(KNSI) — The recent failures of at least three banks may fan public fears about what will happen to our money locally, but Falcon National Bank Chief Executive Officer John Herges explains to KNSI that failed lenders like Silicon Valley Bank significantly differ from community financial institutions here.
“Let’s take Falcon National Bank, for example. When we take in deposits we turn around and make it into loans. We don’t go out and buy bonds and securities. We buy some, but not to the extent that they were.”
The SVB failure Friday was the largest since the 2008 financial crisis.
Herges says tech companies were so flush with cash when money was easy to come by, and interest rates were held at zero percent; Silicon Valley Bank couldn’t find enough loans to make with all the deposits they had on hand. They could either sit with that extra cash earning nothing, diversify to other industries, or buy long-term government treasury bonds. Once rates normalized, bond values fell, and the tech companies needed to tap into their cash reserves held at SVB. The combination led to a run on the bank.

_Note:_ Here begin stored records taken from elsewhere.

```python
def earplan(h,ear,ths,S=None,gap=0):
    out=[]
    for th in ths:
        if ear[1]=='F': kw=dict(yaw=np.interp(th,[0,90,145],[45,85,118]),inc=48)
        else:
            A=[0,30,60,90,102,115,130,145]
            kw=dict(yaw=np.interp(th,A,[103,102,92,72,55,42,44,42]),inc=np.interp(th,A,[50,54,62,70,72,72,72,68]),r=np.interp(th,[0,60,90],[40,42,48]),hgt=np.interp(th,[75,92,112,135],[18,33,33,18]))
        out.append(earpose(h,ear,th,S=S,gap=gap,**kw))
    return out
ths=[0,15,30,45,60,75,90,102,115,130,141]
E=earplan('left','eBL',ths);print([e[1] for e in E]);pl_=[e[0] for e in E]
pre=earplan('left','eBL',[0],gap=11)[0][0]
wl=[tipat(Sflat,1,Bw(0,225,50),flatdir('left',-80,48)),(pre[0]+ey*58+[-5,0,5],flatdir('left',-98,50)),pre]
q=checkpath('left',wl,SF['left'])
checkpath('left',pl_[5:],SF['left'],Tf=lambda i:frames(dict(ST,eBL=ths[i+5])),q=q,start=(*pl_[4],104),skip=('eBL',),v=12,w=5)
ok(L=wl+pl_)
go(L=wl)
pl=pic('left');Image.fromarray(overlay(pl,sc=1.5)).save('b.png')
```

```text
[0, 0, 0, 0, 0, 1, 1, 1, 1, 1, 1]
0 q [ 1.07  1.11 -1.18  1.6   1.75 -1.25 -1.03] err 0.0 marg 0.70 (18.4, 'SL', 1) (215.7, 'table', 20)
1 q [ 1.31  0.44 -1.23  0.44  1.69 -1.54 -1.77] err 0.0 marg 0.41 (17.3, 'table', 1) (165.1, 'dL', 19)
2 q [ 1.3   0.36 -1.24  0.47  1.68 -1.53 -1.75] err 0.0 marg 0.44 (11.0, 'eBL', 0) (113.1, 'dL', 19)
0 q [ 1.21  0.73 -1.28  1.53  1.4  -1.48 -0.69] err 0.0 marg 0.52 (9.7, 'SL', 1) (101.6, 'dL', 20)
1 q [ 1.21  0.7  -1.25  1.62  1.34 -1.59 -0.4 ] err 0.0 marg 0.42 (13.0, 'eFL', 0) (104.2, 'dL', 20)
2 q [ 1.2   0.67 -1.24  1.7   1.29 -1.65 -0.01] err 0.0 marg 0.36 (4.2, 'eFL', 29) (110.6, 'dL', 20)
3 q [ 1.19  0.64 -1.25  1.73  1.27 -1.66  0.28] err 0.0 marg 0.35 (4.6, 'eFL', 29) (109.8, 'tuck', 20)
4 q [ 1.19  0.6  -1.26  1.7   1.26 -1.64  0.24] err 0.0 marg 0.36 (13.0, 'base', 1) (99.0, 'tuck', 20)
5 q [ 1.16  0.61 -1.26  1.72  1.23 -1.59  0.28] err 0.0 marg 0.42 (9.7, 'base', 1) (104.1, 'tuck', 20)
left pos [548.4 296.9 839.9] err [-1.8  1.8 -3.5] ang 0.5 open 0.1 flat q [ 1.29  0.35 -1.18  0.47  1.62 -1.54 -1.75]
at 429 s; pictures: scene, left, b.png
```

Herges says the lender was too reliant on technology companies and speculative venture capital firms.
“That’s why you look at concentration levels all the time. Yes, they could have avoided that [failing]. They could have spread their deposits out, not just making it in one industry or what have you.”
The SVB collapse was followed by the seizure of crypto banks Signature and Silvergate, which federal regulators took over on Sunday.